Цзян Чэн хватается за ворот пиджака Цижэня и рычит в губы:
— Почему? Почему? Почему?!
Чанцзэ обхватывает ладонями его лицо и с улыбкой смотрит в глаза.
— А ты сам не понимаешь? А-Чэн, разве ты не видишь, насколько ты прекрасный, насколько ты желанный?
Ваньинь даже не осознает, что плачет. Он не верит. Никто никогда не говорил так. Никто никогда не давал желаемого. Никто не… Целовал его так, как целует Чанцзэ. Цижэнь стирает большим пальцем слезинку и шепчет на ухо:
— Тогда, позволь показать.
Цзян Чэн не верит, что это происходит с ним, что он заслужил, что он… желанный. Это так подкупает, это нечто невероятное. Цижэнь такой надежный, Чэн хватается за его плечи, он безоговорочно доверяет и делает всё так, как он скажет — беспрекословно. Чанцзэ такой нежный, но он помогает Цзян Чэну быть смелее. Он спрашивает, как Чэн хочет, но всё, что он может произнести, это: «касания… мне нужно чувствовать, пожалуйста, я хочу чувствовать…»
И они понимают. Крепкая грудь Чанцзэ за его спиной, так он чувствует себя защищенным, ему хорошо, он вжимается в тело Чанцзэ позади себя, откидывает голову на его плечо и доверительно подставляет шею под его губы. Доверие. Цзян Чэн никогда никому так не доверял, но ведь и никто не дарил Чэну столько ласк. Никогда. А ещё, руки Чанцзэ такие крепкие и надёжные, удивительно нежно сжимают его член одной рукой и прижимают к себе поперёк груди другой, лаская соски. Ему так хорошо, что плохо, воздух раскален и дышать тяжело. Цижэнь, воплощение его грез, целует плечи ласкает талию кончиками пальцев, он трогает и целует везде, Чэн даже не успевает уследить за его губами.

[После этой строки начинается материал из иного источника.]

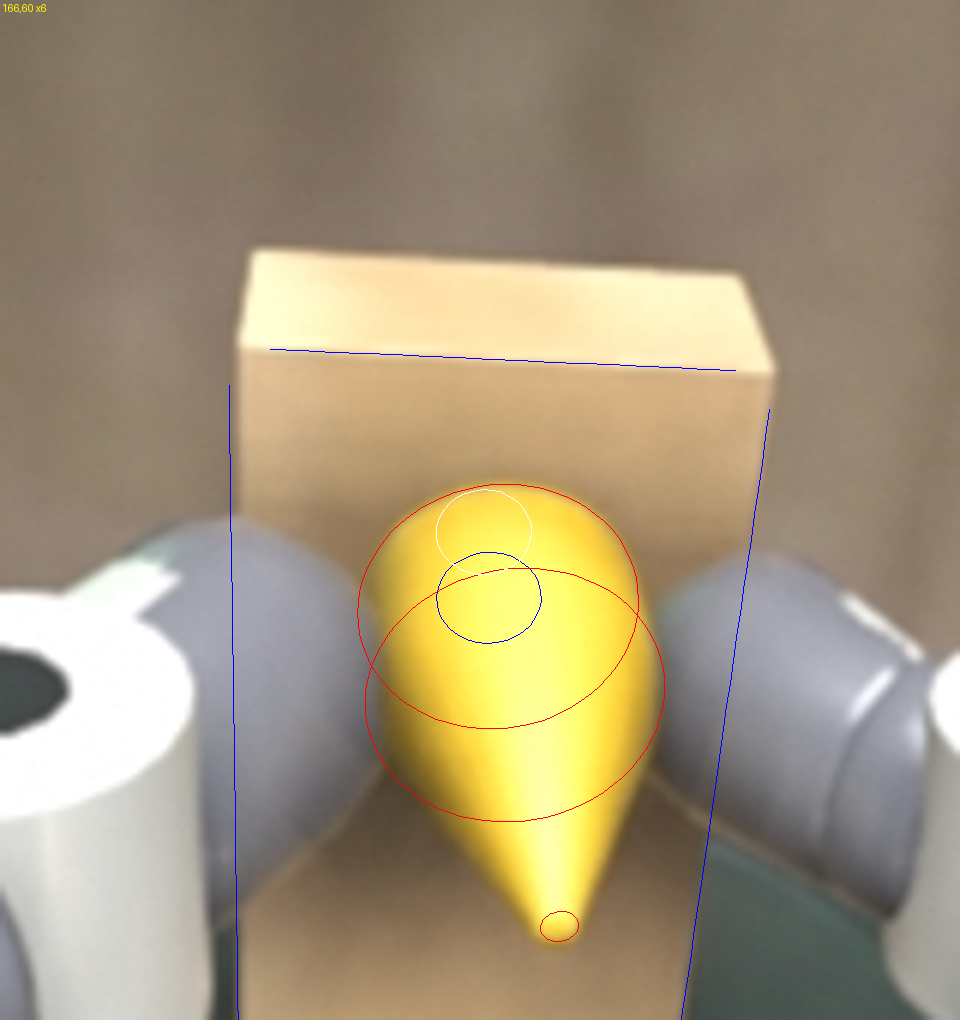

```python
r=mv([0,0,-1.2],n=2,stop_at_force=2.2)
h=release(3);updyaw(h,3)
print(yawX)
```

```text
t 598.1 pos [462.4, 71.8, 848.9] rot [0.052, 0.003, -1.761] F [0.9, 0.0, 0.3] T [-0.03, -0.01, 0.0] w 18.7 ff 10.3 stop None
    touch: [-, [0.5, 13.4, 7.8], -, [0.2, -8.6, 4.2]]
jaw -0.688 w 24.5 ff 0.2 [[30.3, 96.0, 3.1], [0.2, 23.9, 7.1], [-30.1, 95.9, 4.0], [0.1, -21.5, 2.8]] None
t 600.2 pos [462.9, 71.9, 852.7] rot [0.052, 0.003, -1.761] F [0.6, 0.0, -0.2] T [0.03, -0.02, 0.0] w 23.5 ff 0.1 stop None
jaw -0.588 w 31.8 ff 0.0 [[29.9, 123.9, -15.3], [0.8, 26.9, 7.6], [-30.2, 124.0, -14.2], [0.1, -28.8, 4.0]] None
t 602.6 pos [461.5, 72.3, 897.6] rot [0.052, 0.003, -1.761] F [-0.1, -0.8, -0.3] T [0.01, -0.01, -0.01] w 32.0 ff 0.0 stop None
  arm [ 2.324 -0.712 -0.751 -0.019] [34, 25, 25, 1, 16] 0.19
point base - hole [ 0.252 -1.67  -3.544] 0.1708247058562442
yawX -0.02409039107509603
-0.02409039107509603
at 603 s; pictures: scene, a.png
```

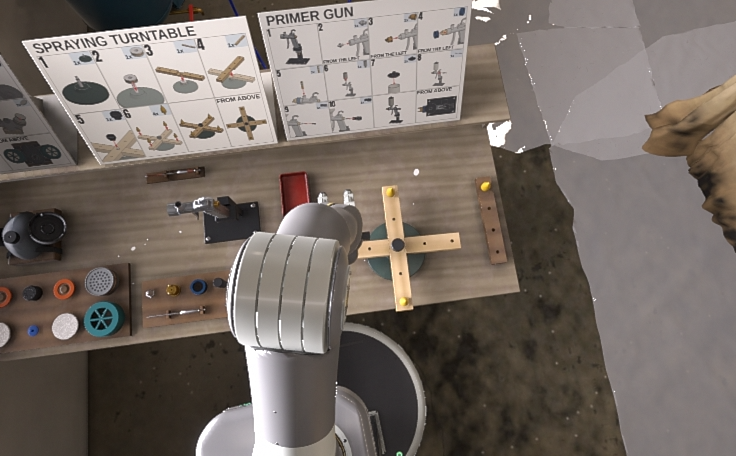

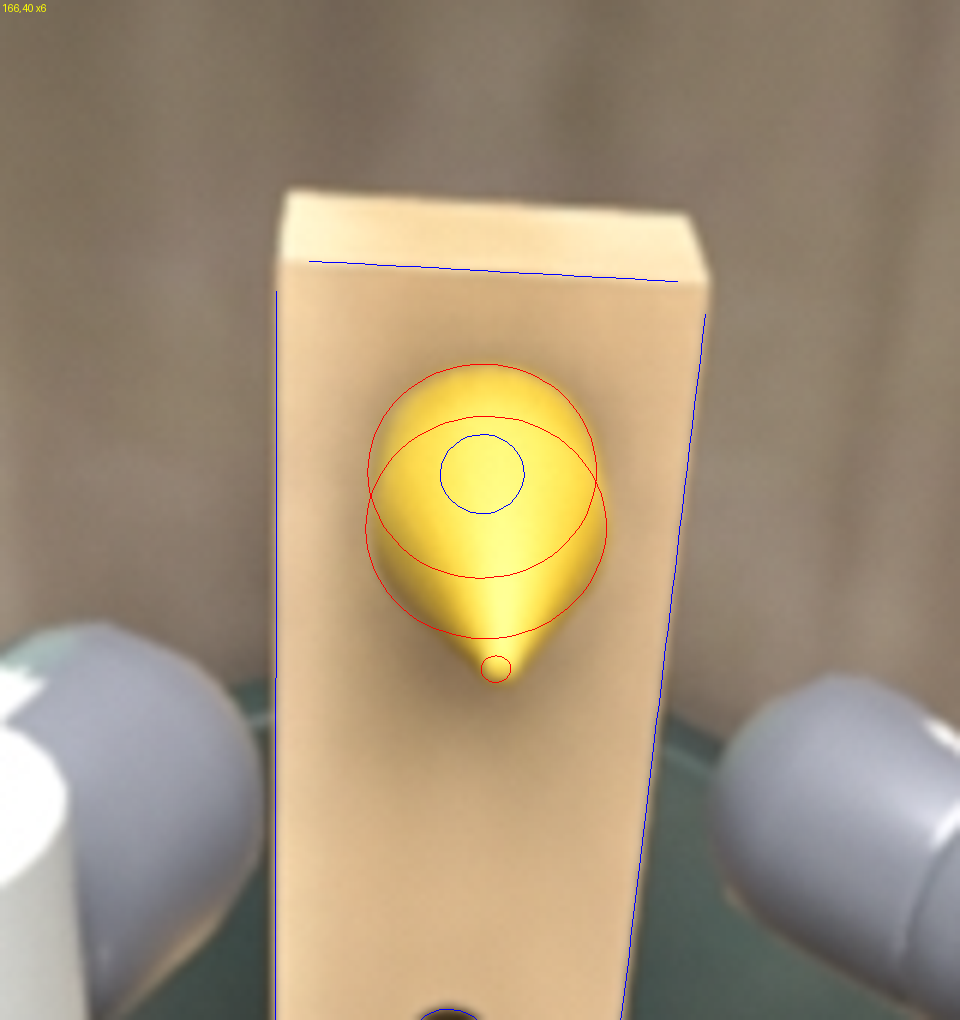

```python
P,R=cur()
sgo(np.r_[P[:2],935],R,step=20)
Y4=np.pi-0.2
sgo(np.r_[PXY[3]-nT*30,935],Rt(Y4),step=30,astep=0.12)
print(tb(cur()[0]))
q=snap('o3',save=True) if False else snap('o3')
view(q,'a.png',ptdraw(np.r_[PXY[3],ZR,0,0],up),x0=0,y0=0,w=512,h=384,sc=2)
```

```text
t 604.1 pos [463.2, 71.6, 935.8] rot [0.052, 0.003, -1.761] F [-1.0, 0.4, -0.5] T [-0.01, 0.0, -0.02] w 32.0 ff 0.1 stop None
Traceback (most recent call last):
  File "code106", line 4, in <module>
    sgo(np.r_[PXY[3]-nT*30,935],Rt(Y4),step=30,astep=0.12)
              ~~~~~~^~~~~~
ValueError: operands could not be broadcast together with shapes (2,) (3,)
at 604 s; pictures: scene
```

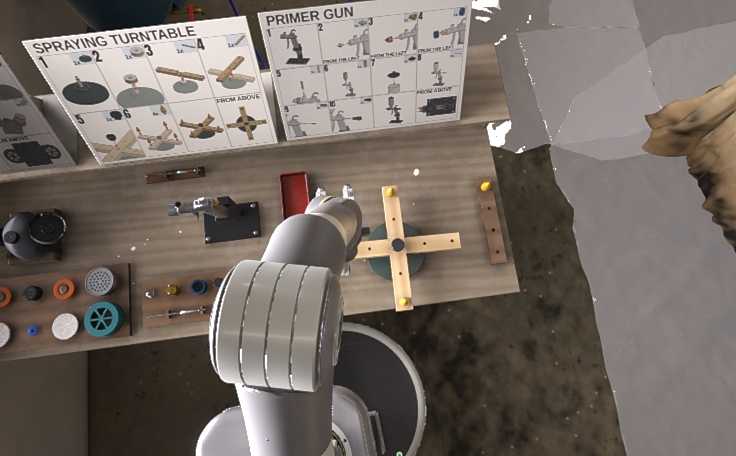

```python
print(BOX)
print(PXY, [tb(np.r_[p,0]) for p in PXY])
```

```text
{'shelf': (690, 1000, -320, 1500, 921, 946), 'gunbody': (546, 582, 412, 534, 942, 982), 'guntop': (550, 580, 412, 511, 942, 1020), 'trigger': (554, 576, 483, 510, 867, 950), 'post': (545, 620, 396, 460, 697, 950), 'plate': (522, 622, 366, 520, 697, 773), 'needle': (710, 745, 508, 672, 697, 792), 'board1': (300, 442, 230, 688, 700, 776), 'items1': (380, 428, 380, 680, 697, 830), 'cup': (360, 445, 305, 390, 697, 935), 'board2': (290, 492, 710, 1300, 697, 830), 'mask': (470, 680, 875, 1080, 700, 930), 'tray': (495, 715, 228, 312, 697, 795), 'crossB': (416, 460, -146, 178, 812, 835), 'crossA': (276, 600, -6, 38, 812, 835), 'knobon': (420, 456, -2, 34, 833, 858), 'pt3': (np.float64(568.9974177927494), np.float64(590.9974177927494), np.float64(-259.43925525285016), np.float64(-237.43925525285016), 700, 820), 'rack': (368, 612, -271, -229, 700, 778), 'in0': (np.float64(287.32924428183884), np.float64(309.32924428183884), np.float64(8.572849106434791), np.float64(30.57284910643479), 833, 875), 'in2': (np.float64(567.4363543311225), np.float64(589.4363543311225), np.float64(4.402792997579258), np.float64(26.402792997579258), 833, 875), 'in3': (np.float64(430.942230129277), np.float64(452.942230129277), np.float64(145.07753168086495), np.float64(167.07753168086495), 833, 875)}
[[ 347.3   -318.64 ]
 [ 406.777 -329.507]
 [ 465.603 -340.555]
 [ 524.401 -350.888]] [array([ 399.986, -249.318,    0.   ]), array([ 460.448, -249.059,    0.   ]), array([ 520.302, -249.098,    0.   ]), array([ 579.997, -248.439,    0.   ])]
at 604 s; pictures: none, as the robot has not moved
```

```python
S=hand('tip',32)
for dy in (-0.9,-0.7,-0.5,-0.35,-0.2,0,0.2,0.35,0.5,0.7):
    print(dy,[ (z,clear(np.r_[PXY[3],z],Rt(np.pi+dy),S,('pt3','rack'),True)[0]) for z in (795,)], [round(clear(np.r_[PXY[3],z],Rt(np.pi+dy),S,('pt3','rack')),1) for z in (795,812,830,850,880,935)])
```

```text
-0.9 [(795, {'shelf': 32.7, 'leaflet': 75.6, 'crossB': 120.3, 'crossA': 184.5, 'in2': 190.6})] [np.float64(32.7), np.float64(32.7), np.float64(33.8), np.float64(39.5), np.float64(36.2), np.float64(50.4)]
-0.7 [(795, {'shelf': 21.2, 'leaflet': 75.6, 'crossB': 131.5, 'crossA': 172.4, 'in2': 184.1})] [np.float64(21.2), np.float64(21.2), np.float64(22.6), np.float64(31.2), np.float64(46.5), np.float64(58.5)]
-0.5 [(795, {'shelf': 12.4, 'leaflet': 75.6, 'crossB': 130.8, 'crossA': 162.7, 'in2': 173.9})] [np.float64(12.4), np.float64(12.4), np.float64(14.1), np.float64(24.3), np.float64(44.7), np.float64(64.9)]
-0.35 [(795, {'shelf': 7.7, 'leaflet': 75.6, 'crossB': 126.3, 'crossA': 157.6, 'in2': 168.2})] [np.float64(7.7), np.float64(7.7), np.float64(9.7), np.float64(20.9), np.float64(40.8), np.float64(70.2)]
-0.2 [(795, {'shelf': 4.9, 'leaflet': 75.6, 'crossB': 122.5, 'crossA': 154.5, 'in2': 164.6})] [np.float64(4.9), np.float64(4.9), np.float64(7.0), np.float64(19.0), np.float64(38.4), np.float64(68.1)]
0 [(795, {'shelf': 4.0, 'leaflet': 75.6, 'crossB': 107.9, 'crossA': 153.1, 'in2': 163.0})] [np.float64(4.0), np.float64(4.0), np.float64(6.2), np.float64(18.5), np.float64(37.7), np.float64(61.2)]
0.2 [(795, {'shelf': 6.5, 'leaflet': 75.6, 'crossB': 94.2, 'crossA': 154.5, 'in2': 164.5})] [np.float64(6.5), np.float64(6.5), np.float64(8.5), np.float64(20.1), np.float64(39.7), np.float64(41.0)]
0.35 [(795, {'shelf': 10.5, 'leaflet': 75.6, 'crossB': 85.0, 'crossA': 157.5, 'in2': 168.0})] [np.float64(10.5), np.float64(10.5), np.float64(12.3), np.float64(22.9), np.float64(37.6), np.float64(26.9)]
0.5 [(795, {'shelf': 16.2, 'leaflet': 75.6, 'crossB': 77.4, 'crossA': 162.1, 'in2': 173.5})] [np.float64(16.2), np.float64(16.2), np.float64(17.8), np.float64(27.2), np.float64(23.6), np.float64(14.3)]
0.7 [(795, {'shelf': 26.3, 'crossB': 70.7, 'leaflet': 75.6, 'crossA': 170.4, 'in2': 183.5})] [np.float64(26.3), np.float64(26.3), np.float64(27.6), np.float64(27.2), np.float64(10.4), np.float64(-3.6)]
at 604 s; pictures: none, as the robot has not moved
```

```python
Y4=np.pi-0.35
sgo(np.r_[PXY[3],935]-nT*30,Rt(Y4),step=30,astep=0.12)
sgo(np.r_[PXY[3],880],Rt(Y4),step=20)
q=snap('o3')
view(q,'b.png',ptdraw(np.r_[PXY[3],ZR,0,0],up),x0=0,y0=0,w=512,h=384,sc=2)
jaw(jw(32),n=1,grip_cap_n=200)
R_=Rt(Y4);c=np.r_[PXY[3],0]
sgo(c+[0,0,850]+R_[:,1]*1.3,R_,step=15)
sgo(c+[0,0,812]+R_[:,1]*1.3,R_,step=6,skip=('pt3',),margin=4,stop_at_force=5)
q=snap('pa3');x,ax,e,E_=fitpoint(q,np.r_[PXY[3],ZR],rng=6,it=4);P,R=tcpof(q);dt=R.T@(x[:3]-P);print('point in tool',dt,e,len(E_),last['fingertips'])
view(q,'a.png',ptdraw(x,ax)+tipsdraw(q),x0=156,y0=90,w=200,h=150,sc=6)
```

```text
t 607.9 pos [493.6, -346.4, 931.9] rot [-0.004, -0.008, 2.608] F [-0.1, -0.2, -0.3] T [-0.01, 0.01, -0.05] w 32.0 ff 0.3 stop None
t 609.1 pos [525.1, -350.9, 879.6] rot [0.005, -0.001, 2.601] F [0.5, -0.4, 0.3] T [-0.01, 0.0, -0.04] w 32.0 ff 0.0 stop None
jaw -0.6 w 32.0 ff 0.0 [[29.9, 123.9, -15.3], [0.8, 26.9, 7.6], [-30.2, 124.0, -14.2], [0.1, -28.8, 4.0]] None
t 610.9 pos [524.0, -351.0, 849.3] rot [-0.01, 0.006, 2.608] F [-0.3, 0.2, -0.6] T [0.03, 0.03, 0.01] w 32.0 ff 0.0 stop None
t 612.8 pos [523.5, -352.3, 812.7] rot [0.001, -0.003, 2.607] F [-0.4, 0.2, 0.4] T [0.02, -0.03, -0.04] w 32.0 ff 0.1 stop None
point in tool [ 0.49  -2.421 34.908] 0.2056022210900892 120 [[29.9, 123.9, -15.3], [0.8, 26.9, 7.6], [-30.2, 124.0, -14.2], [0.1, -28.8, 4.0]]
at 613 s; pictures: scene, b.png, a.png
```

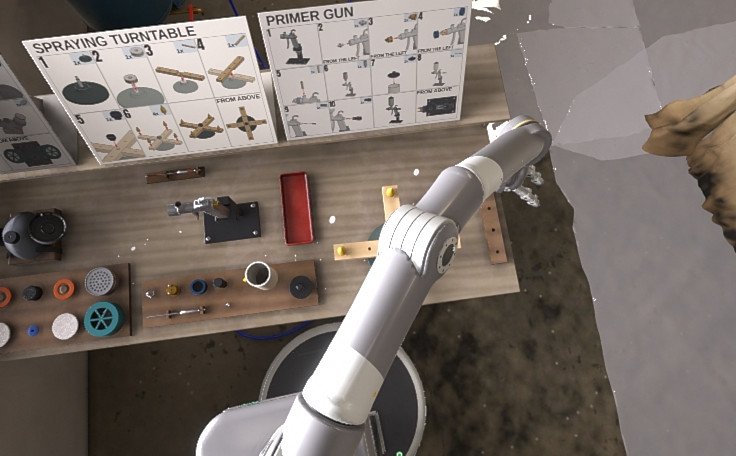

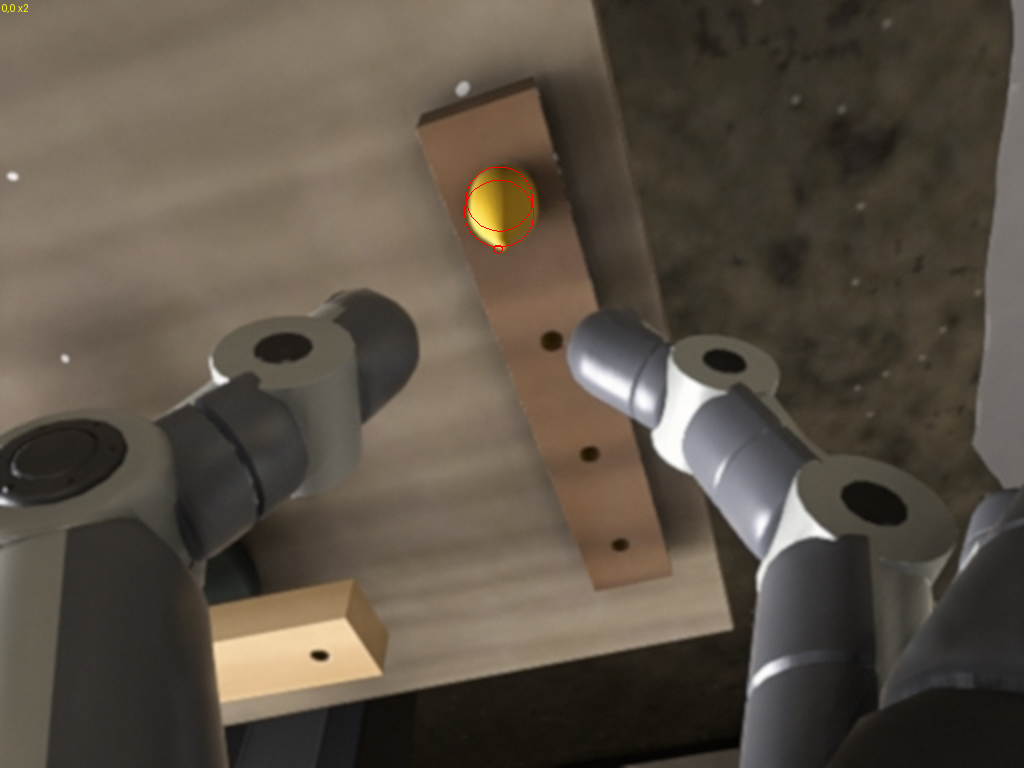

— Расслабься, Ваньинь, — не требует, а просит, — ты такой красивый сейчас, такой открытый… — Чэн скулит от этих слов.
Пусть это будет правда! Пусть замолчат! Пусть говорят еще! Пусть прекратят! Пусть продолжают! Пусть оттолкнут, как это все делали всю его жизнь! Пусть сожмут и никогда не отпускают!
Ваньиня пробирает страх, внезапно и сильно. Вдруг уйдут, вдруг Чэн что-то не так делает?
— Всё хорошо, А-Чэн, — шепчет Чанцзэ, — мы здесь, и мы так тебя желаем…
— Ближе… — шепчет он, и тянет Цижэня на себя, ближе, — пожалуйста, ближе, я хочу вас чувствовать… Хочу чувствовать…
— Разве можно тебе отказать? — Чанцзэ и Цижэнь переглядываются. У них в глазах — ненависть к тем, кто сломал его. В них желание показать этому юноше, что он чище всех в этом мире, и его желания не делают его грязным, они делают его человеком.
— Ты достоин всего мира, А-Чэн.
Он верит этому шепоту, расслабляется, смотрит Цижэню в глаза, принимает пальцы, позволяя растягивать себя, принимает поцелуи на лице, на шее, на теле…
— Ты такой сейчас прекрасный, Ваньинь, — успокаивающе шепчет Чанцзэ, — чего ты еще хочешь?
— Говорите… — просит Ваньинь, и чувствует стыд.
«Тщеславный, жалкий… всё, что мне нужно — это гребанная похвала, чтобы кто-то сказал, что я…»
— Прекрасный. Ты вовсе не тщеславный и не жалкий… — Сказал вслух, или на лице написано?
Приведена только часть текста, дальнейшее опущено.